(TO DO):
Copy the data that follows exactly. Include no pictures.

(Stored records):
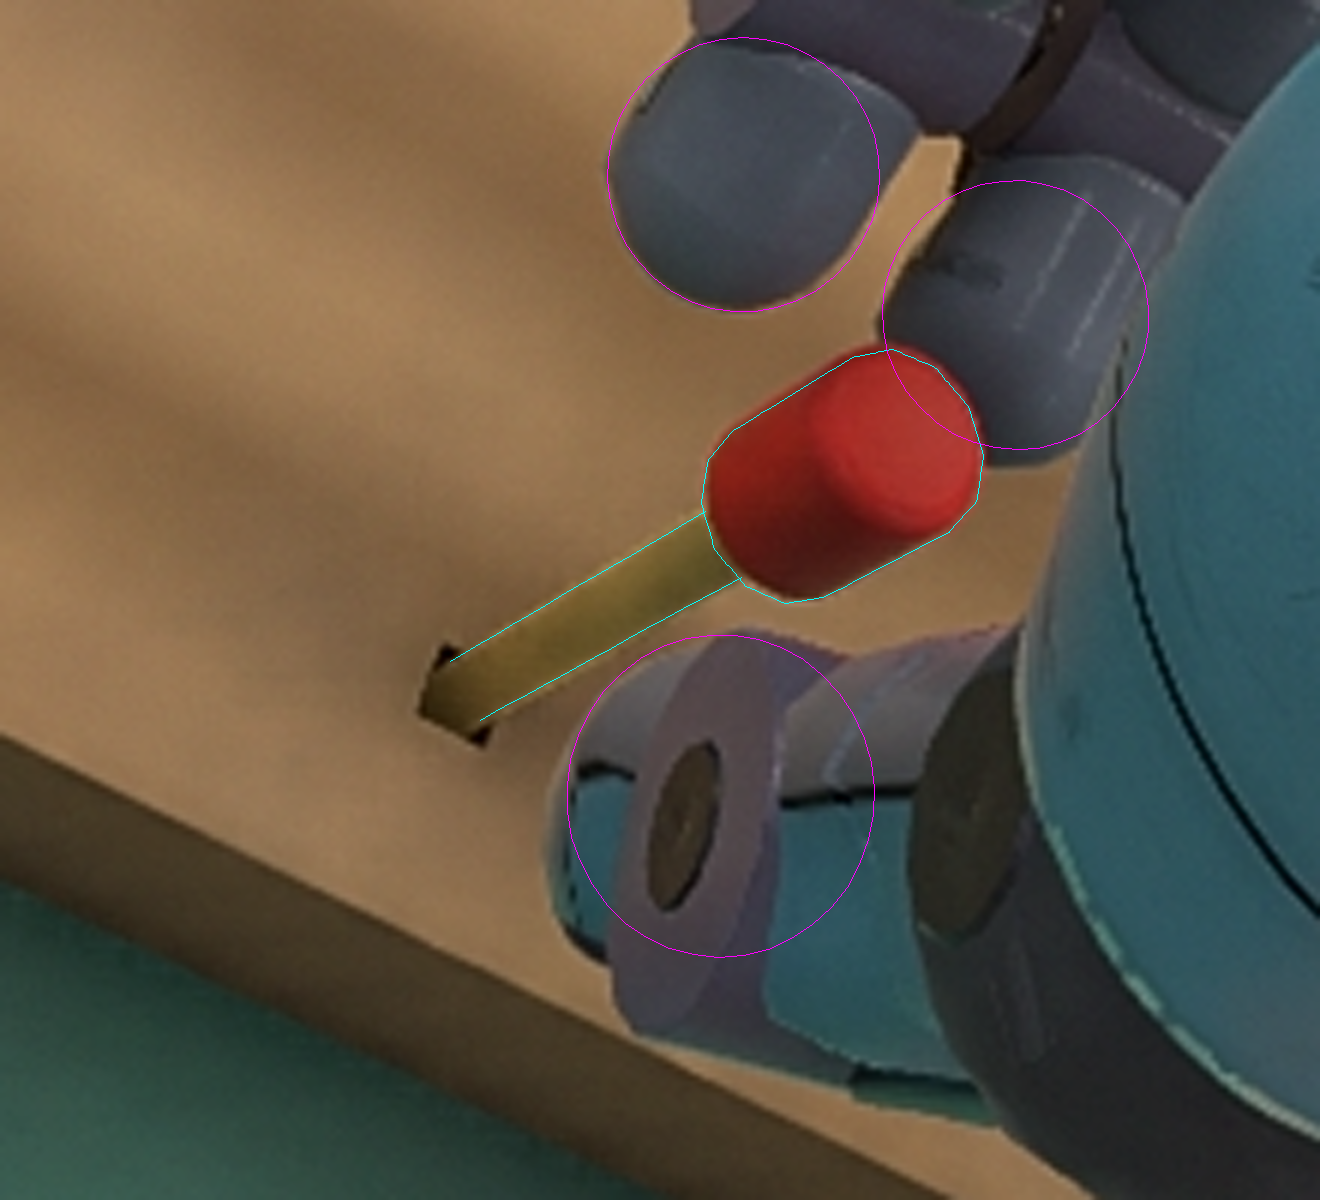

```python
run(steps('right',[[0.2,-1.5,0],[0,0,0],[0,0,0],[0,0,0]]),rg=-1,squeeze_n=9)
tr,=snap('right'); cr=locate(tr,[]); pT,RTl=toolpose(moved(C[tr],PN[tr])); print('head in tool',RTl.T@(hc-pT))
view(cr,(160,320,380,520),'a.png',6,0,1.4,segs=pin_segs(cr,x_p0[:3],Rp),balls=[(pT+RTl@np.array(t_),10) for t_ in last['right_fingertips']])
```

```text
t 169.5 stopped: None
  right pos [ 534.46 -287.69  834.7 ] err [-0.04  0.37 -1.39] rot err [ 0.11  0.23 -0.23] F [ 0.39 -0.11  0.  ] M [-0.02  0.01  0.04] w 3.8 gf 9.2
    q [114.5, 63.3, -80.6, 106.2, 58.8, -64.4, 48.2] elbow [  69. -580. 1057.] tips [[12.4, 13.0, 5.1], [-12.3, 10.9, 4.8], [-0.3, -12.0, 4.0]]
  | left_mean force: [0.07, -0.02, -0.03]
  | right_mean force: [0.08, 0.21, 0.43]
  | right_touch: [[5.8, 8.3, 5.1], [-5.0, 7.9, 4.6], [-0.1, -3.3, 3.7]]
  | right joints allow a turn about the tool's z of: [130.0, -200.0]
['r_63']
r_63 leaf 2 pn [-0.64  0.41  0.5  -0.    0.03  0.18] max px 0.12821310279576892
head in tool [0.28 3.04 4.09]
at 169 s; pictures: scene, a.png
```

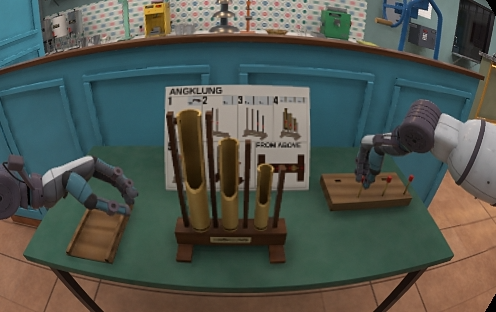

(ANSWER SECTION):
```python
run(steps('right',[[0.2,-1.5,0],[0,0,0],[0,0,0],[0,0,0]]),rg=-1,squeeze_n=9)
tr,=snap('right'); cr=locate(tr,[]); pT,RTl=toolpose(moved(C[tr],PN[tr])); print('head in tool',RTl.T@(hc-pT))
view(cr,(160,320,380,520),'a.png',6,0,1.4,segs=pin_segs(cr,x_p0[:3],Rp),balls=[(pT+RTl@np.array(t_),10) for t_ in last['right_fingertips']])
```

```text
t 169.5 stopped: None
  right pos [ 534.46 -287.69  834.7 ] err [-0.04  0.37 -1.39] rot err [ 0.11  0.23 -0.23] F [ 0.39 -0.11  0.  ] M [-0.02  0.01  0.04] w 3.8 gf 9.2
    q [114.5, 63.3, -80.6, 106.2, 58.8, -64.4, 48.2] elbow [  69. -580. 1057.] tips [[12.4, 13.0, 5.1], [-12.3, 10.9, 4.8], [-0.3, -12.0, 4.0]]
  | left_mean force: [0.07, -0.02, -0.03]
  | right_mean force: [0.08, 0.21, 0.43]
  | right_touch: [[5.8, 8.3, 5.1], [-5.0, 7.9, 4.6], [-0.1, -3.3, 3.7]]
  | right joints allow a turn about the tool's z of: [130.0, -200.0]
['r_63']
r_63 leaf 2 pn [-0.64  0.41  0.5  -0.    0.03  0.18] max px 0.12821310279576892
head in tool [0.28 3.04 4.09]
at 169 s; pictures: scene, a.png
```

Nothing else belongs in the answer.